El anuncio de que las compañías BYD, reconocida mundialmente por sus vehículos eléctricos y baterías, y Tsingshan, uno de los grandes productores de acero inoxidable y cada vez más presente en el mercado de baterías, han decidido abandonar sus proyectos en el norte de Chile, ha caído como un balde de agua fría. No solo para Corfo, que había apostado por ellos, sino para todos quienes veían en estas iniciativas una oportunidad histórica: pasar de ser simplemente exportadores de litio en bruto a convertirnos en protagonistas de la industria de cátodos y baterías, piezas clave en la transición hacia una economía más limpia y sostenible.


El retiro de estas gigantes no es una simple noticia de negocios. Es una señal de alerta sobre problemas más profundos que nuestro país aún no logra resolver. Para empezar, ambas empresas se enfrentaron a una gran incertidumbre regulatoria. Navegar por las normativas chilenas, con sus múltiples autoridades y permisos que no siempre se alinean ni tienen tiempos claros, fue un desafío constante. Para proyectos de esta envergadura, donde el tiempo es dinero y la competencia global no espera, esta falta de claridad fue un obstáculo difícil de superar.

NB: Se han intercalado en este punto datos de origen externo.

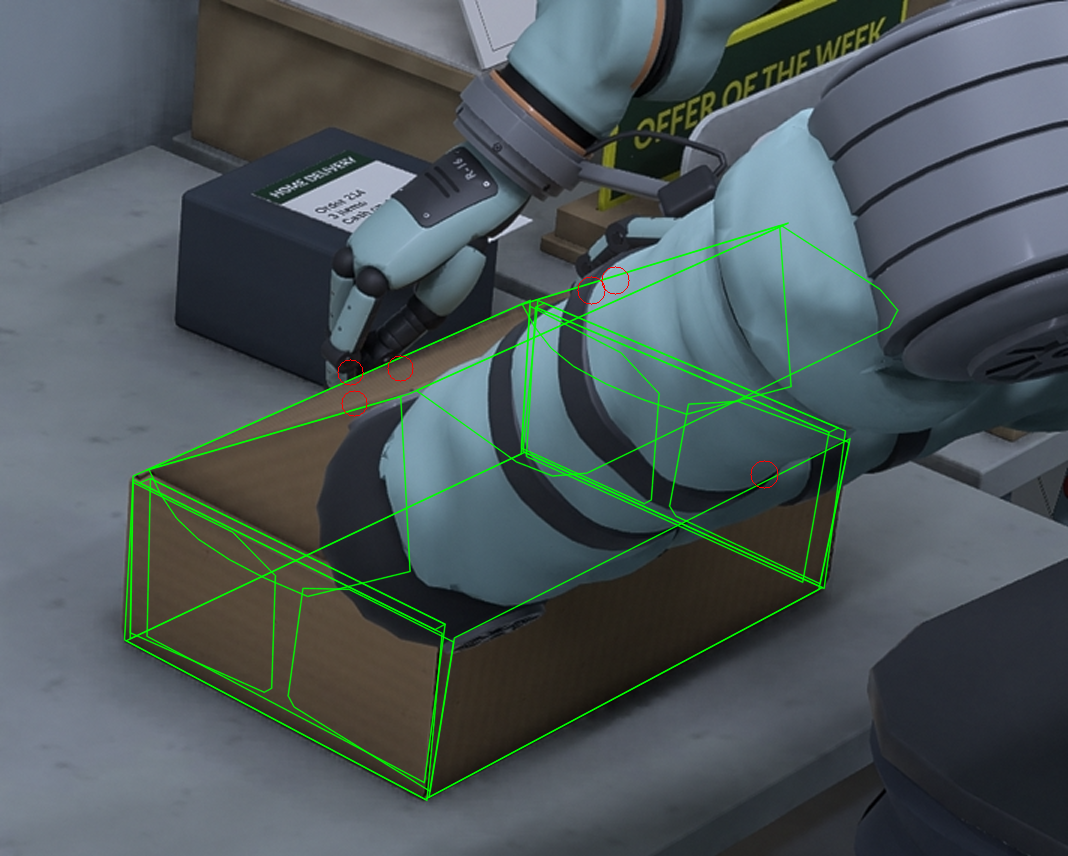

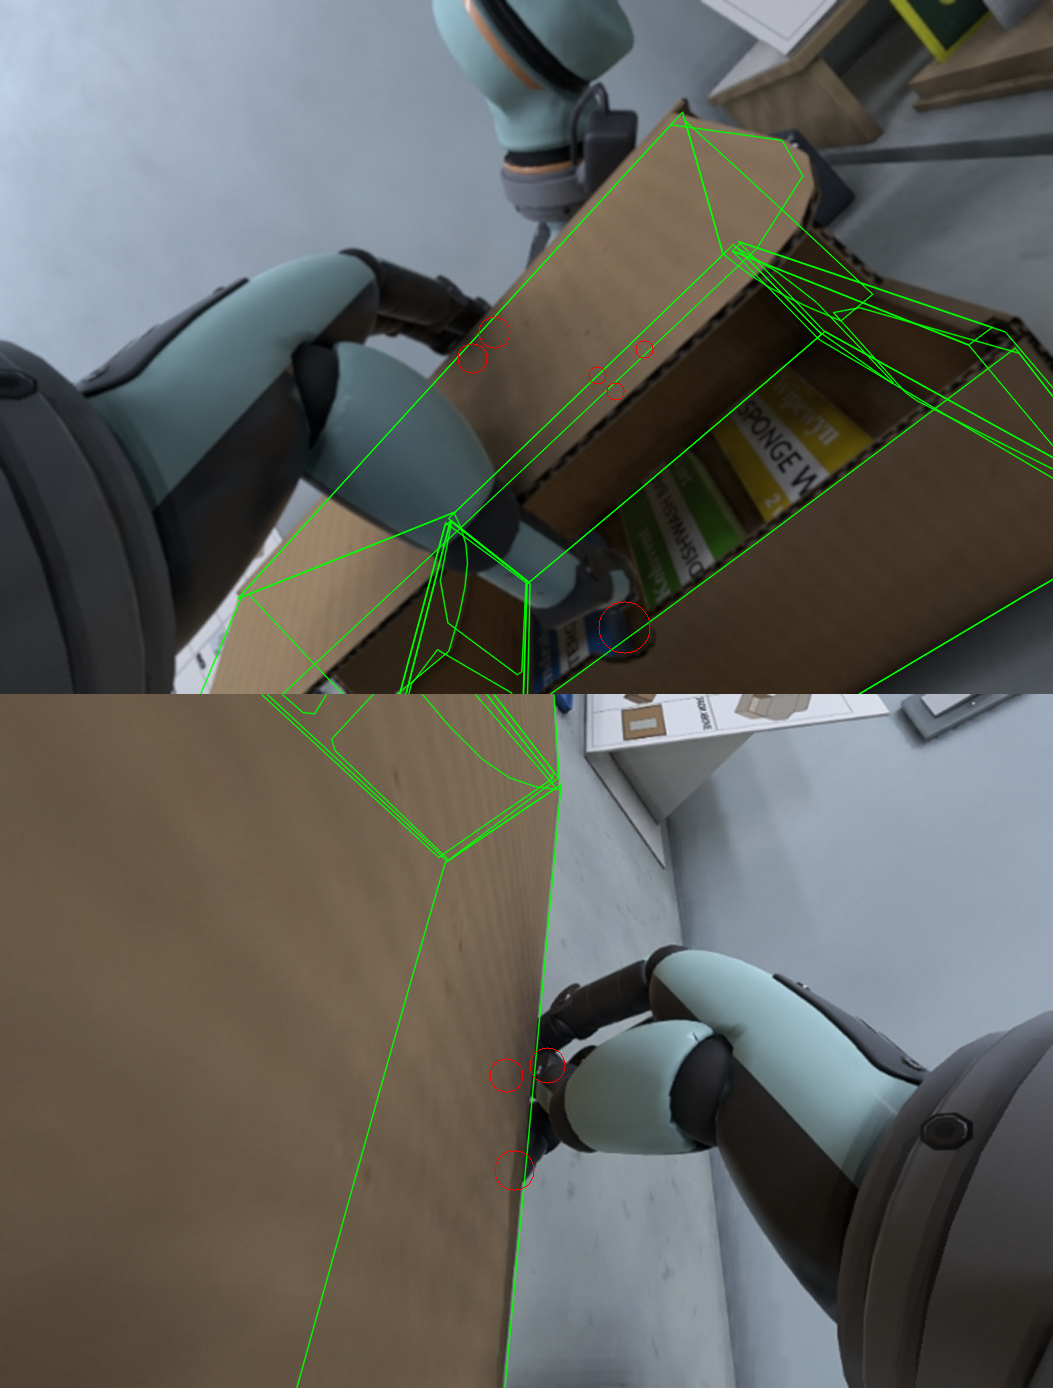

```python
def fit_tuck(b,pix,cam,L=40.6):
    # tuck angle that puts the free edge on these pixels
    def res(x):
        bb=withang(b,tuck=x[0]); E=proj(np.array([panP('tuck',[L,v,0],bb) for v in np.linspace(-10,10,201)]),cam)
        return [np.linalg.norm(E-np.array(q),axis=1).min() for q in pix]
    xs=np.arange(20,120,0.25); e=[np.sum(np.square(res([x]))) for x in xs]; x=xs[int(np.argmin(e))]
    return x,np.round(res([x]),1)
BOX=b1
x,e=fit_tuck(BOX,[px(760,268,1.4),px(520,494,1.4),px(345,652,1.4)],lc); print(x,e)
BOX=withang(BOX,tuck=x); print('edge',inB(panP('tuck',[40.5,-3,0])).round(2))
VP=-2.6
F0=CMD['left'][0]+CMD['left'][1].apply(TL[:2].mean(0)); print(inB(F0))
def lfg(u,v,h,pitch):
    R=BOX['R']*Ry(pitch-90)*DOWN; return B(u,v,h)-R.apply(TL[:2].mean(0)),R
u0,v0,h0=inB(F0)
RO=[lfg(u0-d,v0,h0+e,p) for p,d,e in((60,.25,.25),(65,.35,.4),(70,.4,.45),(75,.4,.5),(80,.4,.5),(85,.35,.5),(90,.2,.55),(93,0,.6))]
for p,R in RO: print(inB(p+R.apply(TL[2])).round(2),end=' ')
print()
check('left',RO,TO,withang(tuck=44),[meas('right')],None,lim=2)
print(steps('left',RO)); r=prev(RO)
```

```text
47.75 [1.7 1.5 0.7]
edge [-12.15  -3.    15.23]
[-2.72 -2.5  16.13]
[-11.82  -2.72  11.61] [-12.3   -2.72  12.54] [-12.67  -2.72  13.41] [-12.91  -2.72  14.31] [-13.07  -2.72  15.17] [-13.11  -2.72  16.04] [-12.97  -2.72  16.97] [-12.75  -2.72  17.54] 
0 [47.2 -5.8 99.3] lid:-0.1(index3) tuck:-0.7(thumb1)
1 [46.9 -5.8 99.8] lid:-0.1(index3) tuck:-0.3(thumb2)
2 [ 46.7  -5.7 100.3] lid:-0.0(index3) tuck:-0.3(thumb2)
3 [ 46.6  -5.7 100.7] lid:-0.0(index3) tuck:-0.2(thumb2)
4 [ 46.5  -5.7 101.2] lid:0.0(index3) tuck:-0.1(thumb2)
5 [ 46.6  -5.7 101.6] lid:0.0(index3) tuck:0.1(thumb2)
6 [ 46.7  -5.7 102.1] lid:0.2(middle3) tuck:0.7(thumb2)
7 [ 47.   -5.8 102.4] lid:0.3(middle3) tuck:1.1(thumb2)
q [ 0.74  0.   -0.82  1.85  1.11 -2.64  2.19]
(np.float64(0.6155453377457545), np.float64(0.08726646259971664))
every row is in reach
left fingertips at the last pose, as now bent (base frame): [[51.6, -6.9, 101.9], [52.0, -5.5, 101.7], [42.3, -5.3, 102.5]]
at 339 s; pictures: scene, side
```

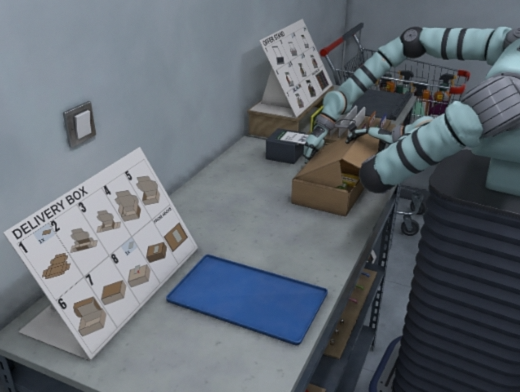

A esto se sumaron las tensiones sociales. En el norte del país, especialmente en torno al Salar de Atacama, las comunidades indígenas y organizaciones medioambientales expresaron su preocupación por el impacto de estas iniciativas. No es un tema menor: la extracción de litio implica uso de agua y cambios en ecosistemas frágiles. Sin acuerdos sólidos y beneficios tangibles para las comunidades locales, el riesgo de conflictos y demandas judiciales estaba siempre latente. Las empresas, con experiencia en otros mercados, sabían que, sin paz social, ningún proyecto prospera.


Otro punto crítico fue el cambio de rumbo en la política nacional. La Estrategia Nacional del Litio, lanzada con la intención de fortalecer el rol del Estado y promover alianzas público-privadas, generó inquietud entre los inversionistas. Aunque el objetivo era dar mayor soberanía y beneficios al país, también trajo más incertidumbre y redujo la autonomía operativa de las empresas, que comenzaron a evaluar si valía la pena seguir apostando por Chile.


Mientras tanto, otros países no se quedaron de brazos cruzados. Australia, Indonesia y Estados Unidos, por ejemplo, ofrecieron mejores incentivos, reglas claras y hasta subsidios para atraer proyectos de baterías y electromovilidad. Frente a ese escenario, BYD y Tsingshan tomaron una decisión pragmática: llevar su inversión a lugares donde las condiciones son más predecibles y favorables. Además, la demora en renegociar los contratos de suministro de litio con SQM y Albemarle sumó otra capa de incertidumbre. Si no hay claridad sobre la disponibilidad y el costo del litio, cualquier plan industrial se tambalea.


Este episodio nos deja una lección importante. No basta con tener recursos naturales valiosos. Tampoco alcanza con declarar grandes visiones estratégicas. Si queremos atraer y mantener inversiones que generen empleo de calidad, innovación y desarrollo tecnológico, necesitamos ofrecer reglas claras, procesos ágiles y un ambiente que inspire confianza. También debemos encontrar un equilibrio real entre el desarrollo económico y el respeto al medio ambiente y a las comunidades.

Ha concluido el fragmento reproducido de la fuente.